What comes next for i-ROAD isn't entirely clear. Toyota still sees it as a test car, though efforts are underway to have it certified for use on US roads – something the company's US arm tells me shouldn't present a problem – and there's no telling where the next trial may go, or indeed if there even will be another.

Makoto wouldn't be drawn on how much i-ROAD might cost, and those involved in the trial weren't given any idea of what a final sticker price might be, though that didn't stop all of them asking to go on the (non-existent) wait list after having to give the keys back.

Still, while Toyota may not be short of eco-friendly vehicles, Makoto is confident that there's a place for i-ROAD or something like it in the line-up. As he sees it, the hydrogen powered Mirai is perfect for long-distance trips, Prius and other hybrids for medium journeys, leaving tiny EVs like i-ROAD and COMS ideal for dashing about the city.

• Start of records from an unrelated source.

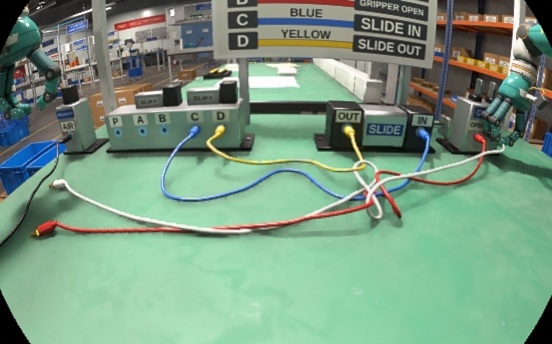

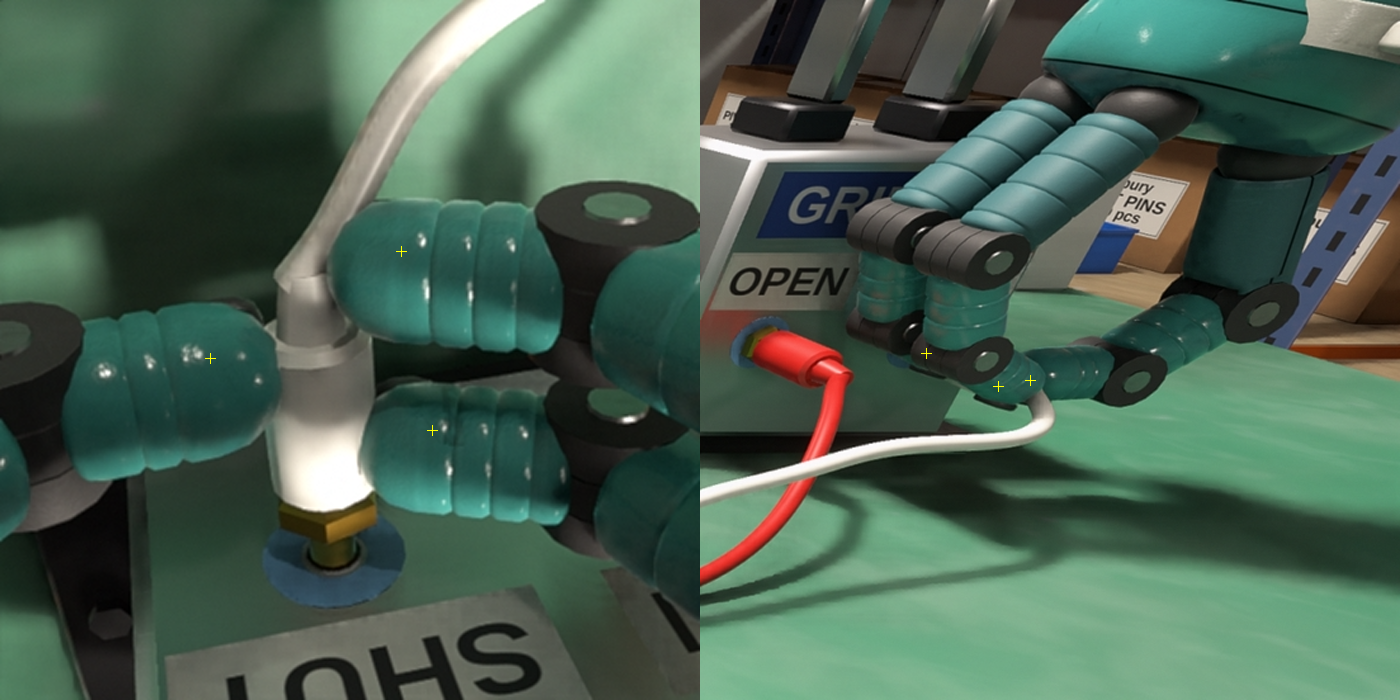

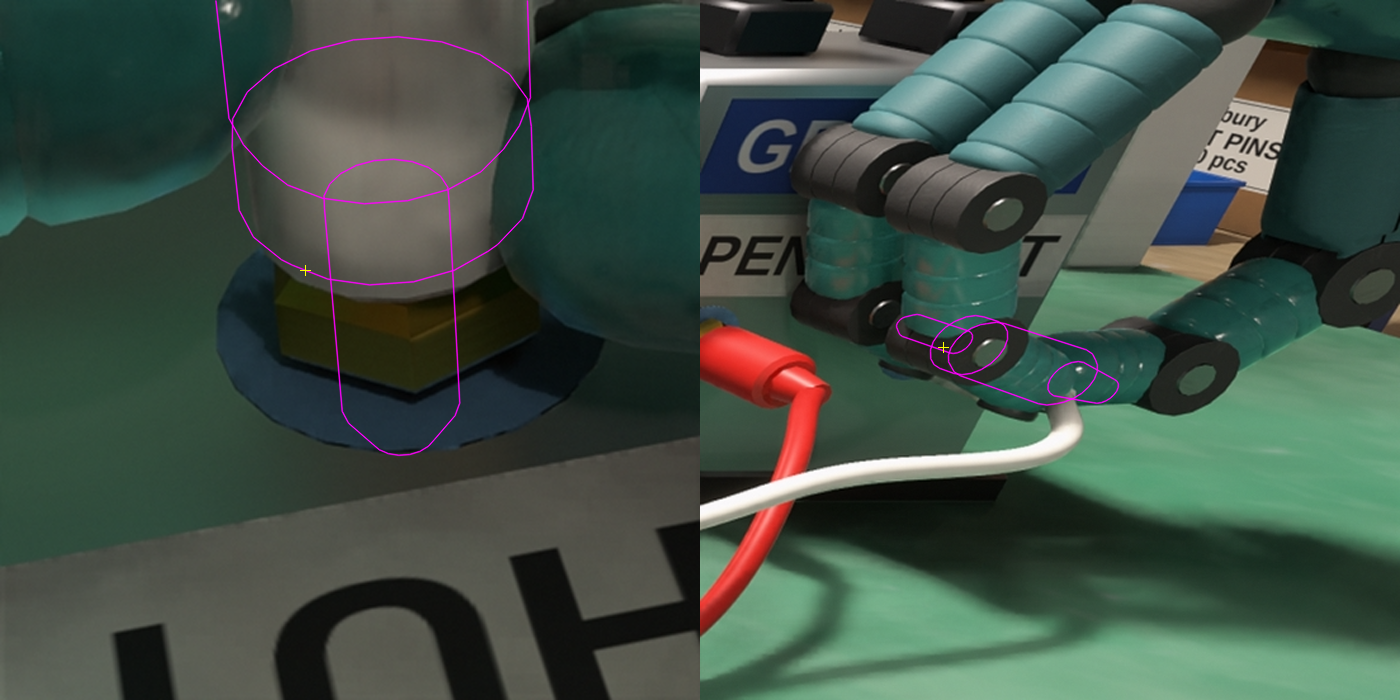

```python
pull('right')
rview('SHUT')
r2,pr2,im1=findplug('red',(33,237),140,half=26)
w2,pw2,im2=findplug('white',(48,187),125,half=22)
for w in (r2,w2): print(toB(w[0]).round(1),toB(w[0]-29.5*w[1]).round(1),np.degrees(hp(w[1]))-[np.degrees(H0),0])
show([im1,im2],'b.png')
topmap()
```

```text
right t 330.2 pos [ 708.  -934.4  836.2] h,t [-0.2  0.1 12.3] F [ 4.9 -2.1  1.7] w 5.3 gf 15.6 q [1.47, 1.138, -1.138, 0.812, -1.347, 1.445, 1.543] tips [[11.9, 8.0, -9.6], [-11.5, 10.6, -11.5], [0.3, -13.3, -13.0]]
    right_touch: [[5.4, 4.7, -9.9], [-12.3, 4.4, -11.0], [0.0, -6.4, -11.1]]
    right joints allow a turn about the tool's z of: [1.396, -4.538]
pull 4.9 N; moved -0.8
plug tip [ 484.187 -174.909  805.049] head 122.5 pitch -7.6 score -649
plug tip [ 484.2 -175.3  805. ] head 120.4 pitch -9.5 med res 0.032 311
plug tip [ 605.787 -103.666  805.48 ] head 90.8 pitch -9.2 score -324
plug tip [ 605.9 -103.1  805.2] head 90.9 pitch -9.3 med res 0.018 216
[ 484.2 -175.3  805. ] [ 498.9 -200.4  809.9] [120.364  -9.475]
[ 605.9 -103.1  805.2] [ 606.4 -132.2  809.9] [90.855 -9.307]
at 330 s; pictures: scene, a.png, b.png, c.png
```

As a result, Makoto says Toyota isn't settled on how drivers might actually pay to get behind the wheel. One likely possibility is some combination of outright sales – for those, he suggests, who like the idea of driving a tilting EV for fun – and then pay-per-use for more casual trips around the city.

We're still some way from that happening, but if electric has a place in the urban landscape then I think Toyota may have hit on the key to breaking down resistance to it. i-ROAD's appeal isn't just its environmentally-friendliness but the fact that it drives like little else on the road: you don't so much care whether it uses gas or electricity, you just want to go for another spin. That's a recipe that's worked well for Tesla's madly-performing Model S, and i-ROAD shows that it can also be applied in more unusual ways.